Bezüglich der unmittelbaren Feiertage zeigen sich die Experten zurückhaltend in ihren Einschätzungen. Obwohl der Höhepunkt der erwarteten Eruptionsaktivität in die Neujahrszeit fallen könnte, wird die Wahrscheinlichkeit starker geomagnetischer Stürme exakt in der Silvesternacht (31. Dezember) als gering eingestuft. Dies liegt daran, dass die aktivsten Sonnenregionen zu diesem Zeitpunkt noch deutlich von der Linie Sonne-Erde entfernt sein werden. Zum Stand des 27. Dezembers wurde die geomagnetische Situation auf der Erde als ruhig bewertet, mit einer Sturmwahrscheinlichkeit von lediglich 3 Prozent. Auch die Prognose für die ersten Januartage 2026 lässt keine starken Störungen erwarten, allerdings wird für die Mitte des Januars eine deutliche Zunahme der geomagnetischen Aktivität vorhergesagt.

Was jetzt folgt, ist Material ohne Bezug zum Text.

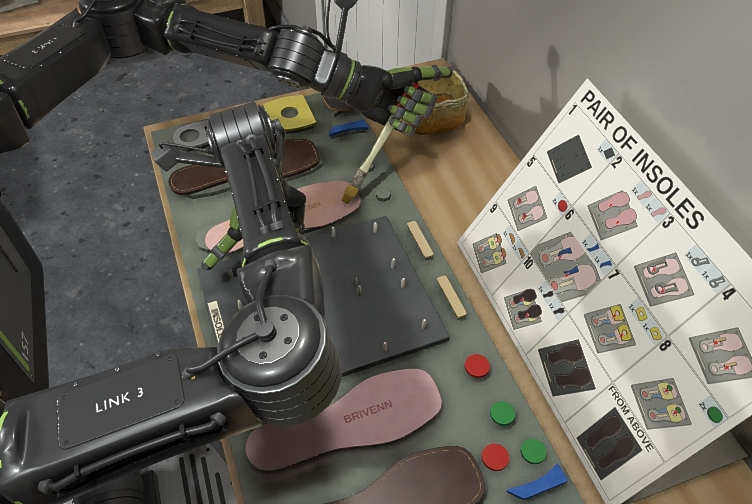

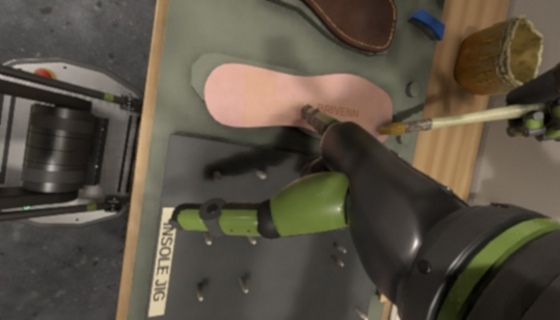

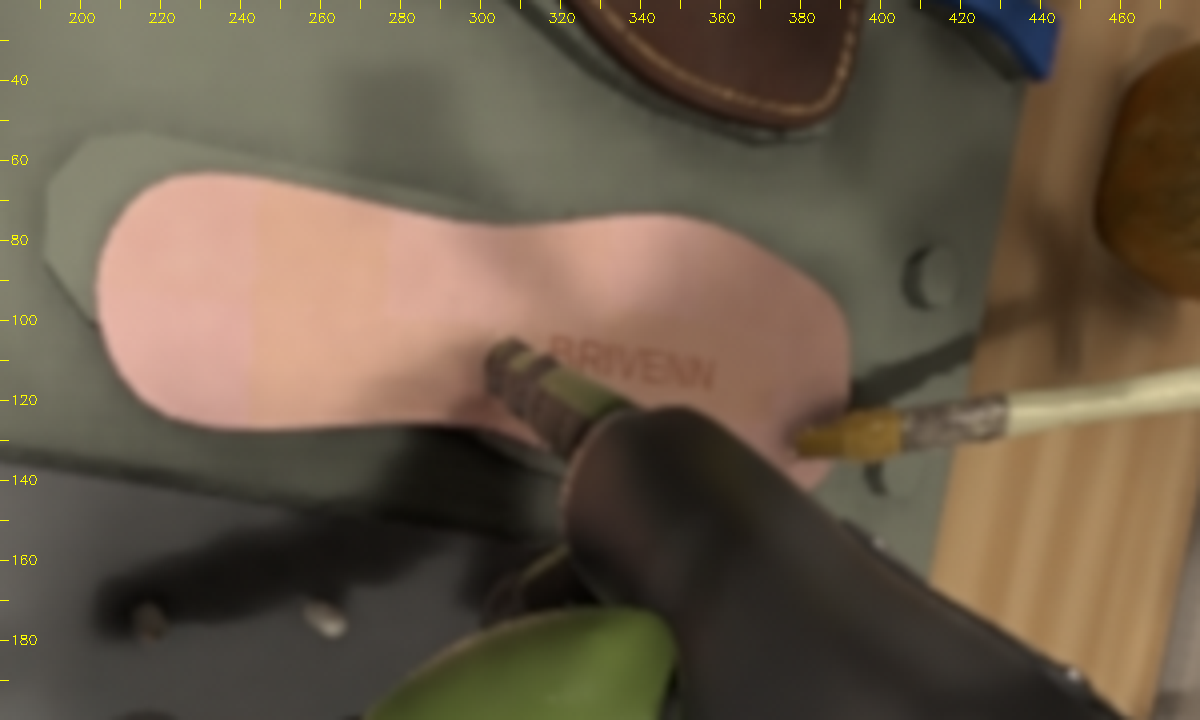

Obwohl die M5.1-Eruption am Rand der Sonnenscheibe stattfand, was die direkte Beeinflussung der Erdmagnetosphäre im Vergleich zu einem zentralen Ereignis mindert, hält die wissenschaftliche Gemeinschaft die Beobachtungen aufrecht. Die Forschungseinrichtungen weisen darauf hin, dass die Mehrheit der Sonneneruptionen nicht zu geomagnetischen Stürmen führt; nur etwa jede zehnte signifikante Eruption löst eine messbare Störung aus.